The Green Bay Plan Commission on Monday voted to forward to the City Council a package of amendments to Chapter 44 (zoning) and Chapter 36 (subdivisions) of the Green Bay Municipal Code intended to reduce land‑use barriers to more housing types, including accessory dwelling units and small multifamily buildings.
City of Green Bay Department of Community and Economic Development staff said the package implements direction from the city's 2022 Smart Growth comprehensive plan and the pending 2050 plan update and addresses about 93 code sections in chapters 44 and 36. The commission voted, with all present members saying “aye,” to send the ordinance changes to the Council for consideration on Oct. 21, with minor scrivener corrections noted by staff.

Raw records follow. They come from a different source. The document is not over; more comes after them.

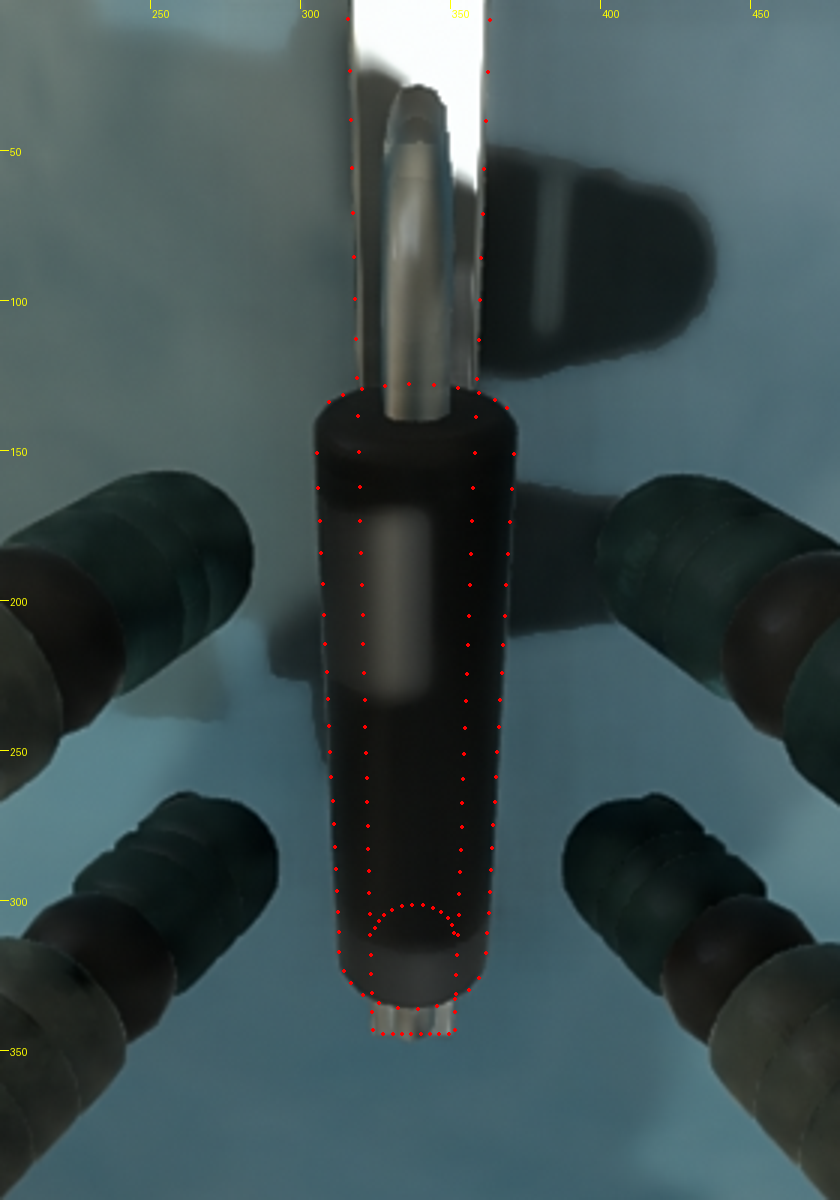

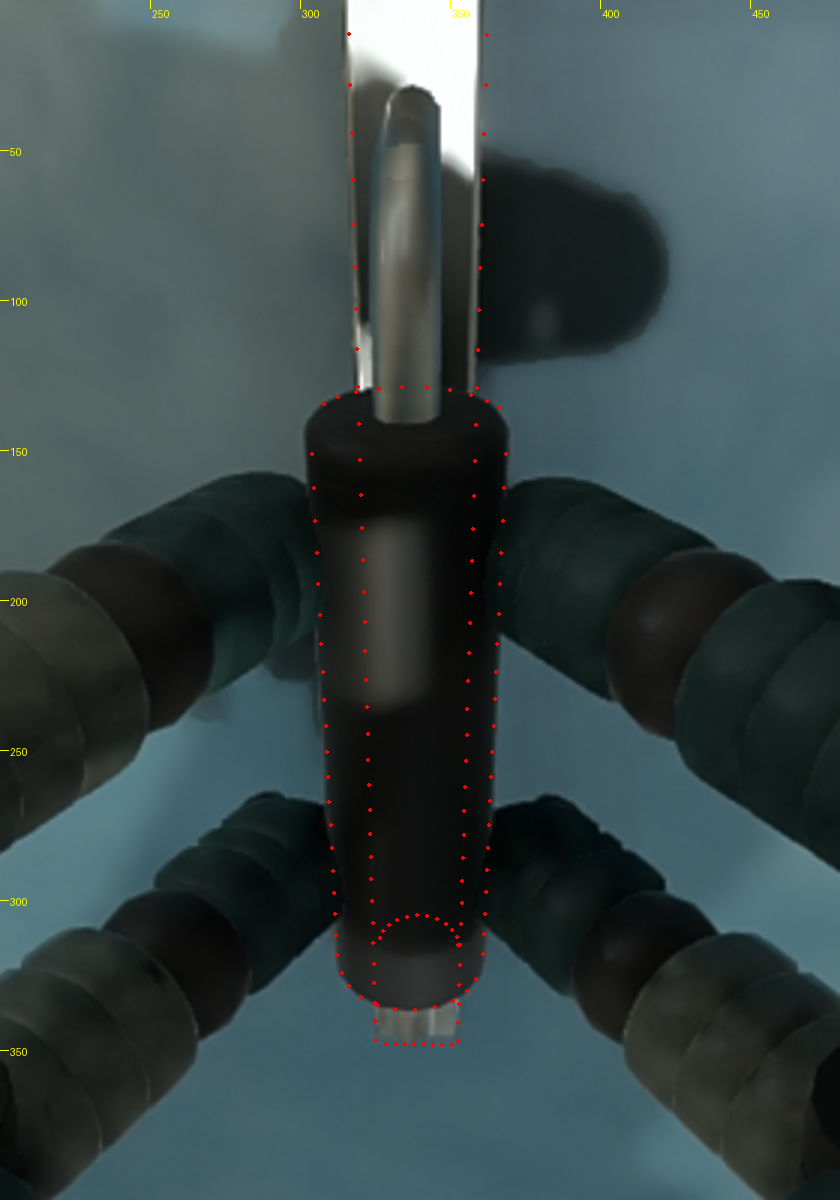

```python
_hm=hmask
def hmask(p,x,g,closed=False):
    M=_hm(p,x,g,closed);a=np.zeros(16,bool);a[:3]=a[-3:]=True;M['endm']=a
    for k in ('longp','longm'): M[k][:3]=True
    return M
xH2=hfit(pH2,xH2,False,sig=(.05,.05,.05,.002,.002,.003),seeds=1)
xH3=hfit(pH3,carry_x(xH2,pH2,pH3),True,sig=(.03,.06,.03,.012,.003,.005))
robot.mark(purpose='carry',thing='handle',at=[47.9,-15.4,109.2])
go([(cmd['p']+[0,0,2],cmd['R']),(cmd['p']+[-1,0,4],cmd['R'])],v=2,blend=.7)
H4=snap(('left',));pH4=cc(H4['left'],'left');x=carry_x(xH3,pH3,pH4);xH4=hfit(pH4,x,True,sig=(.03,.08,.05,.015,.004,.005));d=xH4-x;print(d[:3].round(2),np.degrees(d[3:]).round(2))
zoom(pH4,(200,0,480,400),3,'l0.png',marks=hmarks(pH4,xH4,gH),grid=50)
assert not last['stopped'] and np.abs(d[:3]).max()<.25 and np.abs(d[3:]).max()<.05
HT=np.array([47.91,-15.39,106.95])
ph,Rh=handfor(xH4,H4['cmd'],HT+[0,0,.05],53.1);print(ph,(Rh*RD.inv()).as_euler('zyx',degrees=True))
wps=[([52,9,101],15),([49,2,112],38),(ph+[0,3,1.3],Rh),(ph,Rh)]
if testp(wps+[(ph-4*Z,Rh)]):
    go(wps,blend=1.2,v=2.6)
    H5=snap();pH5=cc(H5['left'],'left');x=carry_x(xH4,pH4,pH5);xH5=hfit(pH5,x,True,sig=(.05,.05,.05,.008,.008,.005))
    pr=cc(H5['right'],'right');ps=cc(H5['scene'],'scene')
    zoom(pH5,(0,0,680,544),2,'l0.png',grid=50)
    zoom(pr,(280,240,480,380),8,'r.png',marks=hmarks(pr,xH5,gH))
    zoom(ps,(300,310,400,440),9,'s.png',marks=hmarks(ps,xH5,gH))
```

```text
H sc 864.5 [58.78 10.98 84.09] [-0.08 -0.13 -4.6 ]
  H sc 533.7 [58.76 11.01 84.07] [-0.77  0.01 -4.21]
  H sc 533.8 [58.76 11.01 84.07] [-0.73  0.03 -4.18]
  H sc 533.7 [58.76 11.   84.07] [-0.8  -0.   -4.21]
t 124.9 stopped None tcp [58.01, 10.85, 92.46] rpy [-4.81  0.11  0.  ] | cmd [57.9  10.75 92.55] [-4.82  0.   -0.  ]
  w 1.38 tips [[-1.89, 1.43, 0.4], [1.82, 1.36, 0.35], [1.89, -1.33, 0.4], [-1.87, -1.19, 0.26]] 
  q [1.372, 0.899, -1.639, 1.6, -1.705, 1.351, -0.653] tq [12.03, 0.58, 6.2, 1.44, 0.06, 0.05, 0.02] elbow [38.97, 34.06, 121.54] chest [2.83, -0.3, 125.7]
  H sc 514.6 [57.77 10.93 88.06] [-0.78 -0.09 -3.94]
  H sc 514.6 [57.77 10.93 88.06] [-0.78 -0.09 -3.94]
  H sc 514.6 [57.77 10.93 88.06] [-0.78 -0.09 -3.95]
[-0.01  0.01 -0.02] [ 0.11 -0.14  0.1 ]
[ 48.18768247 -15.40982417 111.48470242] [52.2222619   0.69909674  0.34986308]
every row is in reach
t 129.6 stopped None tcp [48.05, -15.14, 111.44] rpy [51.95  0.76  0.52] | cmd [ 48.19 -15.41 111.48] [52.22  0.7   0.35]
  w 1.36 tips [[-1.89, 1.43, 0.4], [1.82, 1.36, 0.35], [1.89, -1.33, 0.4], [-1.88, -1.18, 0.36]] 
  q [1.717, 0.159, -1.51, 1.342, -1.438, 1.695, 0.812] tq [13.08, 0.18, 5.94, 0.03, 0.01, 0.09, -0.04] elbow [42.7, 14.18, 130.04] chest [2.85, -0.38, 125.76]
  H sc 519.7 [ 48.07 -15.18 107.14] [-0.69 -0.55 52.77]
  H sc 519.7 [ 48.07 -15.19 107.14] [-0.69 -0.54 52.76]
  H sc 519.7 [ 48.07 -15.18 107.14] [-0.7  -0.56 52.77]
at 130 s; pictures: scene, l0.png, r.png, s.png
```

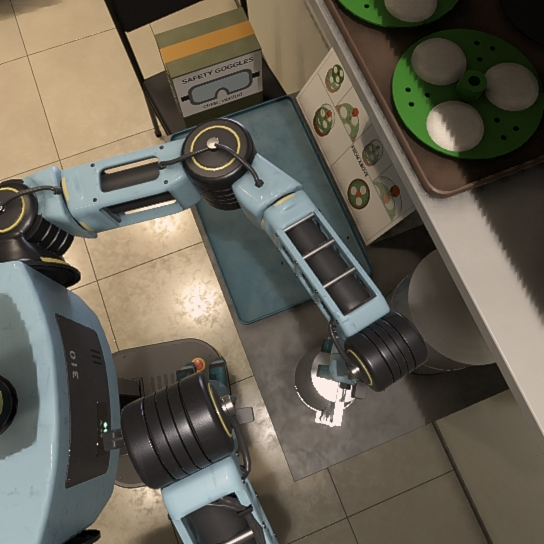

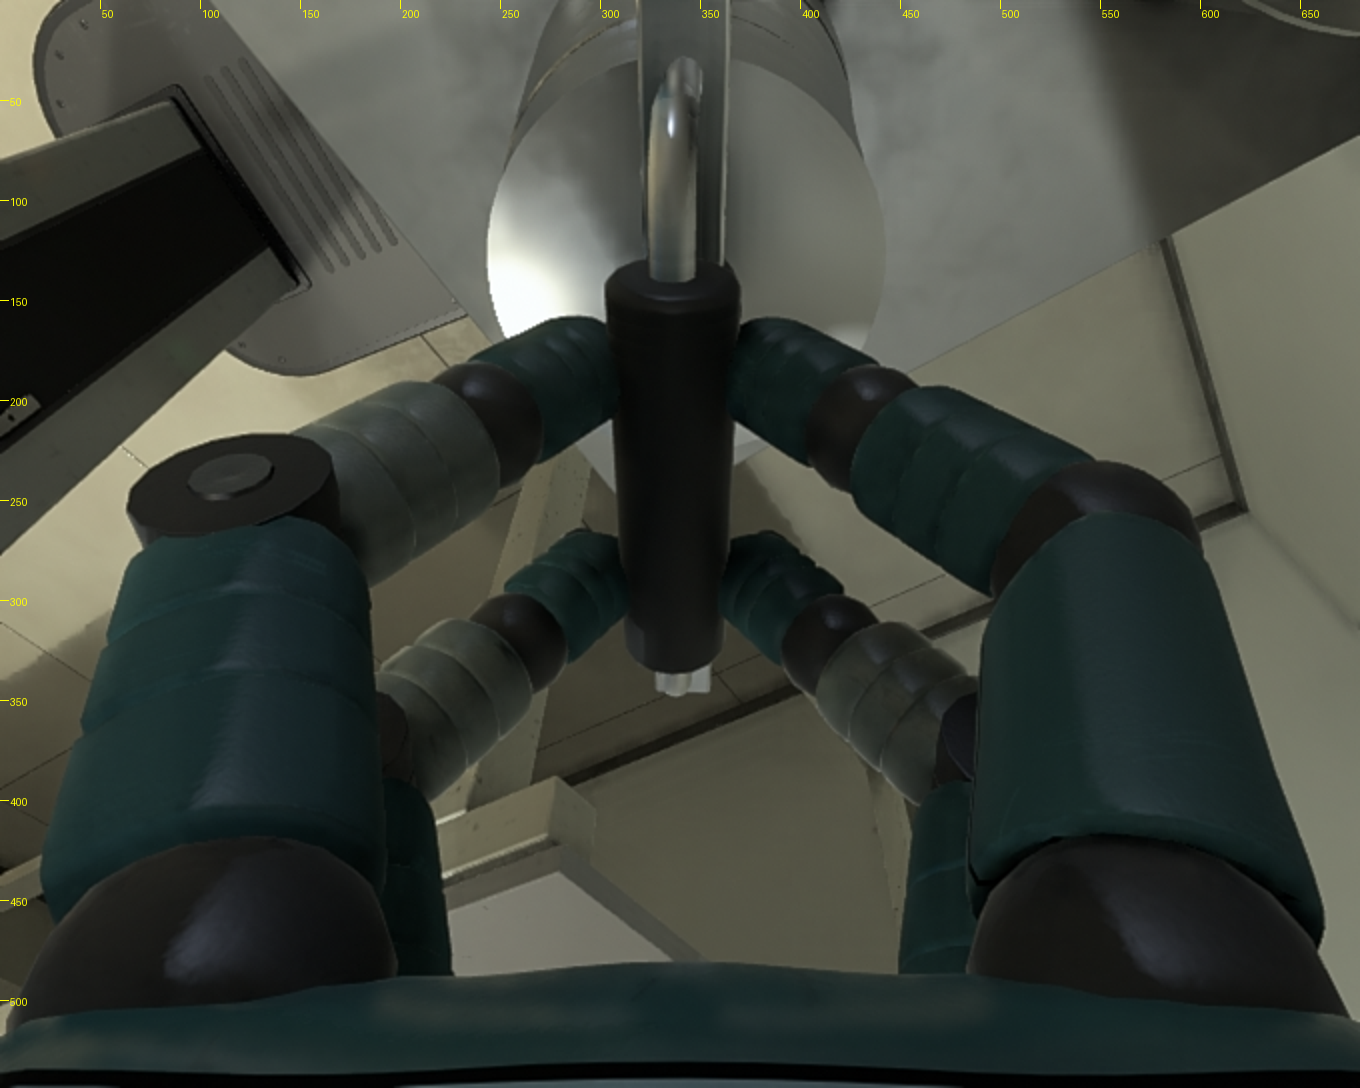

Staff told the commission the revisions are aimed at increasing housing supply and options in established neighborhoods while keeping design protections. Key changes described by staff include: allowing accessory dwelling units (ADUs) more broadly (not limited to carriage‑house forms), permitting duplexes in single‑family (R‑1) areas rather than requiring a conditional use permit in many cases, adding limited 3‑ and 4‑unit multifamily as a by‑right option in R‑1 and R‑2 zones with design standards, reducing minimum new lot sizes (to 5,000 sq. ft. for R‑1 subdivisions), lowering some setback requirements (for example side yards to 5 feet in many contexts), adjusting per‑unit land area rules for some multifamily categories, raising allowable impervious cover by about 10% in residential zones, and reducing required landscape buffer widths adjacent to some nonresidential developments from 25 feet to 8 feet in mixed‑use and infill settings.
The staff presentation said ADUs would be limited to one per parcel, require owner occupancy of either the primary residence or the ADU, must sit behind the principal building's facade plane, may not be used as short‑term rentals, and must provide a minimum of one parking space. The code language also includes a 1,000 square‑foot ceiling for many ADUs (or the size of the primary dwelling, whichever is less) and continues to require that ADUs be architecturally compatible with the principal house and neighborhood.
On small multifamily the proposed standards tie allowable unit counts to minimum lot area per unit (staff recommended 2,000 sq. ft. per unit in R‑1/R‑2 for small multifamily) and set parking and storage minima (for example, a 3‑unit building would need five parking spaces, two of them enclosed, and a dedicated minimum of 120 sq. ft. of storage for units that lack enclosed garage stalls). The package also adds standards intended to keep blocks from converting wholesale to duplexes by limiting duplex conversions to no more than one quarter of a block's linear frontage.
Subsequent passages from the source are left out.